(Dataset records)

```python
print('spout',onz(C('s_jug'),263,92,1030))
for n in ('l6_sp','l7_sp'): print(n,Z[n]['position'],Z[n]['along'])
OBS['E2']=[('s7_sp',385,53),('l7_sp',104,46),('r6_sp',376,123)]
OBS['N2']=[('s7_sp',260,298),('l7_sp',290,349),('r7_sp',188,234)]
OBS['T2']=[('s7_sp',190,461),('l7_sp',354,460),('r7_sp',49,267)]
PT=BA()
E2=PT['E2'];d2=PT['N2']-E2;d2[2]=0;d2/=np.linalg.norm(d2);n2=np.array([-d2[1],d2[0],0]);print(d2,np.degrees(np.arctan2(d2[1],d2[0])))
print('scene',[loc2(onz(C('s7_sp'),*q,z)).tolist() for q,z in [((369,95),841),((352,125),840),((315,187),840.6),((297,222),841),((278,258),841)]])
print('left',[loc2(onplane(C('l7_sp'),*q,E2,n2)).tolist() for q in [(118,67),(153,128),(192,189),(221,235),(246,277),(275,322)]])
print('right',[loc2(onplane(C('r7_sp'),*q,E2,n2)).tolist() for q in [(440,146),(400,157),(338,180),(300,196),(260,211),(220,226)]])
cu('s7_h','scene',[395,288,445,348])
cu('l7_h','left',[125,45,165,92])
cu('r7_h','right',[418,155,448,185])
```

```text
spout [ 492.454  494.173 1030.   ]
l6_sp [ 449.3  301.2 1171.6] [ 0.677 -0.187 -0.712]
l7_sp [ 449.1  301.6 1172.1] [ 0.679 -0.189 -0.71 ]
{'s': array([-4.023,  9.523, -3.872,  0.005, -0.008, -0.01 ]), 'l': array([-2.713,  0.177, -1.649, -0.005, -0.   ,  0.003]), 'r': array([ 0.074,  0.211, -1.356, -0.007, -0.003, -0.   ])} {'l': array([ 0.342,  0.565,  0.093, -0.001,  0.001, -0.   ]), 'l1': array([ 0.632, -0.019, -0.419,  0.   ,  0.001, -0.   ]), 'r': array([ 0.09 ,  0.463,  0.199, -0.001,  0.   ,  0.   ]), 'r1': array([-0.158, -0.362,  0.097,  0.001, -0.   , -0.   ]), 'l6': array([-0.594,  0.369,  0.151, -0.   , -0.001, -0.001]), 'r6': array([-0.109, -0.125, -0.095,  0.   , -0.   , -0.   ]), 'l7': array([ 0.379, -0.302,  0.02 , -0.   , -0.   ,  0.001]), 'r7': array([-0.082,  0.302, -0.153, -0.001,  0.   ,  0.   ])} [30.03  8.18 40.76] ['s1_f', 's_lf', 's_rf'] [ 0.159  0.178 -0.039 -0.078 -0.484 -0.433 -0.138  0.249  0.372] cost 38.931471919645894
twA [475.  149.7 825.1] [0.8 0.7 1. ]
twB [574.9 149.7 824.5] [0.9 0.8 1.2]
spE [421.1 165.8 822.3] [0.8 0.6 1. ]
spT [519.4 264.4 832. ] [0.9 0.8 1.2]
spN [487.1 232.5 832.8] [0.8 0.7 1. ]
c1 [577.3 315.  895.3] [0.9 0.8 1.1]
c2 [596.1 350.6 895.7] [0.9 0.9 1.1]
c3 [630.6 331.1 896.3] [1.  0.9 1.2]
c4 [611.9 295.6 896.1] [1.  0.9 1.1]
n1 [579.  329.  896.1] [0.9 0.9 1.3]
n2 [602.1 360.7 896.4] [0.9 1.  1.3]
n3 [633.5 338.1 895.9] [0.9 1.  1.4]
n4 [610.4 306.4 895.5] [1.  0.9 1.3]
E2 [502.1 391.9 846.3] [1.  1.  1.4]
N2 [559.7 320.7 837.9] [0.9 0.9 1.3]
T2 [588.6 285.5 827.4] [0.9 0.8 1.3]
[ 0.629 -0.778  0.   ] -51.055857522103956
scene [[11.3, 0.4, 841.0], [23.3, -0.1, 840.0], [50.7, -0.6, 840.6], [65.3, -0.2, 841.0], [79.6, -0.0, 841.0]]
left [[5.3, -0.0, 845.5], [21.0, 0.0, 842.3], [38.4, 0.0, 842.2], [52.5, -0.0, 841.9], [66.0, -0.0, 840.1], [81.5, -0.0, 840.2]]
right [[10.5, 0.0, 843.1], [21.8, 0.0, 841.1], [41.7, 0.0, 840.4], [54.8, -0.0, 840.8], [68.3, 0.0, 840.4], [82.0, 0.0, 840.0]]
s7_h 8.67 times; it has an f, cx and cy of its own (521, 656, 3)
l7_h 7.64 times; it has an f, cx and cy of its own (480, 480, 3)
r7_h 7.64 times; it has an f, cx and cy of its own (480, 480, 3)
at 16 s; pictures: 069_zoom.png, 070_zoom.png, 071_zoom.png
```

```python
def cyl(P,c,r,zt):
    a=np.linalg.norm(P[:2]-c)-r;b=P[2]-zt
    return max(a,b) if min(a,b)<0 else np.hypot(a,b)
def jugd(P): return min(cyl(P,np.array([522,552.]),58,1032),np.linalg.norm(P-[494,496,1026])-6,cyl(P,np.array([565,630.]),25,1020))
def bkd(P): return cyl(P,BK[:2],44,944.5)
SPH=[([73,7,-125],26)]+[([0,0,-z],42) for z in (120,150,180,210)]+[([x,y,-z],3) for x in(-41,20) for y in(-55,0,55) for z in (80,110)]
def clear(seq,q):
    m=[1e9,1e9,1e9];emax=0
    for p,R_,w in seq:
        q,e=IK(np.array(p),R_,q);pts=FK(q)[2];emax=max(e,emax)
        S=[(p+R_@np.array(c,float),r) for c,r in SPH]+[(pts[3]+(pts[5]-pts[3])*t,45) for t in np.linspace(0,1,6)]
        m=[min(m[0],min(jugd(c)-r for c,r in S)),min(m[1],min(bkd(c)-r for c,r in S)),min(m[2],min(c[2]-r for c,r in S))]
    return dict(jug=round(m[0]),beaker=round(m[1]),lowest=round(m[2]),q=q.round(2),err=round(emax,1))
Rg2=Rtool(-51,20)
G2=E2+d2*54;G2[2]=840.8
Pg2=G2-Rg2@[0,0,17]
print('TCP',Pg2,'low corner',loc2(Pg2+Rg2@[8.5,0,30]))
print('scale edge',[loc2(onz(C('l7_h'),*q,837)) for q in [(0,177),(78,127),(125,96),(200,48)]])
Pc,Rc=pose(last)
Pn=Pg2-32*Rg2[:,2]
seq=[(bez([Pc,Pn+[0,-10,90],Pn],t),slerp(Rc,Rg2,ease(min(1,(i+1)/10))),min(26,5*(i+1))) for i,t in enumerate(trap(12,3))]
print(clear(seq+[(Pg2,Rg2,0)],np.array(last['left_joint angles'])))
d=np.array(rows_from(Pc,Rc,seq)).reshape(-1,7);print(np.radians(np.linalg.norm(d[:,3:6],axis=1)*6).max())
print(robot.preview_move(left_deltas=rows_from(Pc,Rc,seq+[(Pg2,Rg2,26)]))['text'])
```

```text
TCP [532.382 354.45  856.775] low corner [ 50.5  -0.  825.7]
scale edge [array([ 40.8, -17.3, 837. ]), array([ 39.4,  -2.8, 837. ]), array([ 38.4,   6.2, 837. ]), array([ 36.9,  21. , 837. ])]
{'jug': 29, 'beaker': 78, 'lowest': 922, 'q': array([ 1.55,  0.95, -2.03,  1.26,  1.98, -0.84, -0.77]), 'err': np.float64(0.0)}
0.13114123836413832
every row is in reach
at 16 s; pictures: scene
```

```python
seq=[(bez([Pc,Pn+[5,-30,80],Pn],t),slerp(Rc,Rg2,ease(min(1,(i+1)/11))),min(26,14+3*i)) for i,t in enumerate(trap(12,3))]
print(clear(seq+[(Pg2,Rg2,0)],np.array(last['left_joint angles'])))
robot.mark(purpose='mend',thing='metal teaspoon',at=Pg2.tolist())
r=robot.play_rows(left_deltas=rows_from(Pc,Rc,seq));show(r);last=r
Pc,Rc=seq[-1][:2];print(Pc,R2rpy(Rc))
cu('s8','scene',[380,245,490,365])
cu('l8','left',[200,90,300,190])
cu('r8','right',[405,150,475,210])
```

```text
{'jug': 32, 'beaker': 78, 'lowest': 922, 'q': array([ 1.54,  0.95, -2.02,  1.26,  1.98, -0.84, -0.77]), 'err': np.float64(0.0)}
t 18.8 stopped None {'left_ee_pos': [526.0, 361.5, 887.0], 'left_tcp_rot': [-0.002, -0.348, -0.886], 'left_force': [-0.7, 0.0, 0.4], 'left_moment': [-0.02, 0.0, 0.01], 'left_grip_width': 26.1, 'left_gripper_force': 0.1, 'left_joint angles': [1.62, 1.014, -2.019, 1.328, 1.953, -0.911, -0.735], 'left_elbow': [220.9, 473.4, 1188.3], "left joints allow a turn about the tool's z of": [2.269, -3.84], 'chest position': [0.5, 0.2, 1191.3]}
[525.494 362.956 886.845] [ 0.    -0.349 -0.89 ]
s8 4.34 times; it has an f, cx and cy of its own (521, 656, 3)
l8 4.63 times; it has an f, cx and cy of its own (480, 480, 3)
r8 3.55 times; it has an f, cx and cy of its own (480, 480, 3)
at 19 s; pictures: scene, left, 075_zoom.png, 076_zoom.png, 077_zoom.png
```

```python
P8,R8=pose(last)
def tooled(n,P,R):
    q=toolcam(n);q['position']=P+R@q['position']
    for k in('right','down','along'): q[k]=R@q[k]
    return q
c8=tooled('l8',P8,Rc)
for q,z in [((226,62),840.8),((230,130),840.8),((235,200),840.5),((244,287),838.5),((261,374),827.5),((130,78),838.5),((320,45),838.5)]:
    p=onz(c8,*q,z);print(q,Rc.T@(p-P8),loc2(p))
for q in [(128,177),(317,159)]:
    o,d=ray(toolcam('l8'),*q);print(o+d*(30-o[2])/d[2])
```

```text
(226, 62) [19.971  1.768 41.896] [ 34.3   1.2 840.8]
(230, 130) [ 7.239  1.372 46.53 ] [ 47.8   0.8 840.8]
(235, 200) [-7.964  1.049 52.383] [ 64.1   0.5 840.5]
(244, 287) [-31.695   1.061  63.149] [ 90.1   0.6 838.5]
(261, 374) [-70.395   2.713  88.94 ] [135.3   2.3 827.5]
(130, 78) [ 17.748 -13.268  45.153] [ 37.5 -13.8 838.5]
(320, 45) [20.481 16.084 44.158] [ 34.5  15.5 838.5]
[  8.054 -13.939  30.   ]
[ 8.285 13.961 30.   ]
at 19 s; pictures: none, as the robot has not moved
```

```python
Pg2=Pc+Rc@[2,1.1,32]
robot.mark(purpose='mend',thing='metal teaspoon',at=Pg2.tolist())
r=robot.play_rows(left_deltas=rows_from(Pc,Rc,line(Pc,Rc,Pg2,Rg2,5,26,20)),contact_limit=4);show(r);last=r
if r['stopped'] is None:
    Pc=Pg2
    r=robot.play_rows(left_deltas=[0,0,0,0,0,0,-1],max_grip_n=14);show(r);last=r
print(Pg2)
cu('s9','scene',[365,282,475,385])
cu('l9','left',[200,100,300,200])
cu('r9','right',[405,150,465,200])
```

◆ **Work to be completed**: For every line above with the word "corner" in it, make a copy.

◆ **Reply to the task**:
print('TCP',Pg2,'low corner',loc2(Pg2+Rg2@[8.5,0,30]))
TCP [532.382 354.45  856.775] low corner [ 50.5  -0.  825.7]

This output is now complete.